The U.S. Army Military Auxiliary Radio
System (AMARS) is an elite group of dedicated citizen volunteers who support the Department of Defense (DoD) in a variety of
circumstances, including complex catastrophes and cyber denied or impaired
conditions. MARS is a DoD program that
trains, organizes and tasks volunteer Amateur Radio operators.
AMARS citizen-volunteers demonstrate the Army's values of Loyalty, Duty,
Respect, Selfless-Service, Honor, Integrity and Personal Courage, freely and
generously giving their time and resources as a reflection and measure of
devotion to our nation.
The world has changed dramatically since the MARS structure was first
developed and implemented but what has not changed is the dedication of these
citizens to serve.
Army
MARS Today
The US Army Network Enterprise
Technology Command (NETCOM) is the Department of the Army (DA) executive agency
for AMARS and has Headquarters at Fort Huachuca, AZ. NETCOM is the Army’s premier Information
Technology Service Provider and cyber protection force that plans, engineers,
installs, integrates, protects, defends and operates Army Cyberspace enabling
mission command through all phases of Joint, Interagency, Intergovernmental and
Multinational operations. NETCOM
reports to US Army Cyber Command (ARCYBER).

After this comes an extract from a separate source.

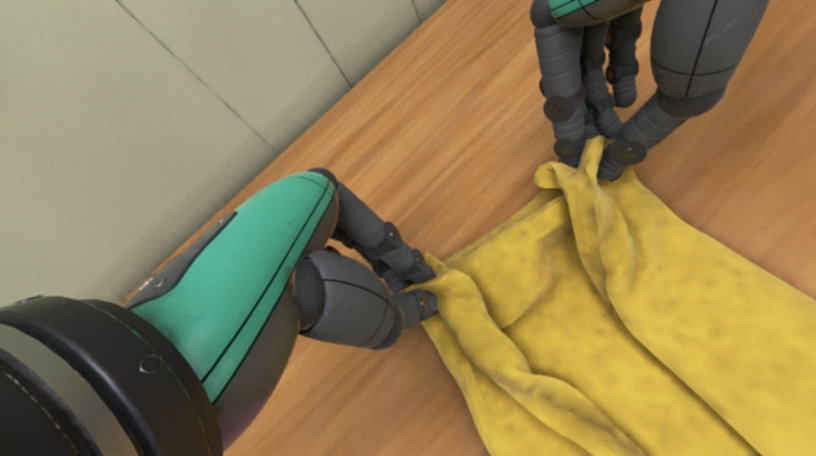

AMARS today supports activities of many
types. Activities may include DoD directed
international Humanitarian Assistance and Disaster Relief (HADR) activities,
supporting National Guard training and operations or supporting Federal Government
agencies. These activities supplement
MARS’s primary function to provide contingency communications support to the
DoD, the combatant commands and their components.
The 21St
CENTURY Army MARS Volunteer
Individual citizen volunteers located
in communities throughout the United States operating their radio stations on
the same net with military and government stations makes MARS unique and
distinctive. It is a special kind of
citizen that does this.
Individual Member volunteers in AMARS are
expected to take the initiative in expanding their existing foundation in
electronics and radio communications through independent study in the areas of communications
technology. MARS volunteers improve
their Amateur Radio station for operation on all frequencies between 2-30 MHz
and utilize technology that is not normally used in Amateur Radio.
In 1925 when the Army Amateur Radio
Service (AARS) was established, radio was a new technology and an understanding
of radio was enough for citizen volunteers to be of value to military and
government operations. In the 90
years since the AARS was founded, the requirement has evolved as radio and
cyberspace have merged into a single telecommunications medium. The 21st century brings new
challenges to Army MARS and its volunteer corps. Radio is only a small component of the larger
cyber concept of operations. The modern MARS member must be an expert in RF
communications, its associated equipment, and Information Technology.
The 21st Century MARS member
is expected to mitigate risk in cyberspace, maintain operational and cyber
security, recover quickly from a cyber incident, utilize different types of
encryption tools, as well as establish reliable, interoperable communications
links using HF radio when access to cyberspace is impaired or denied.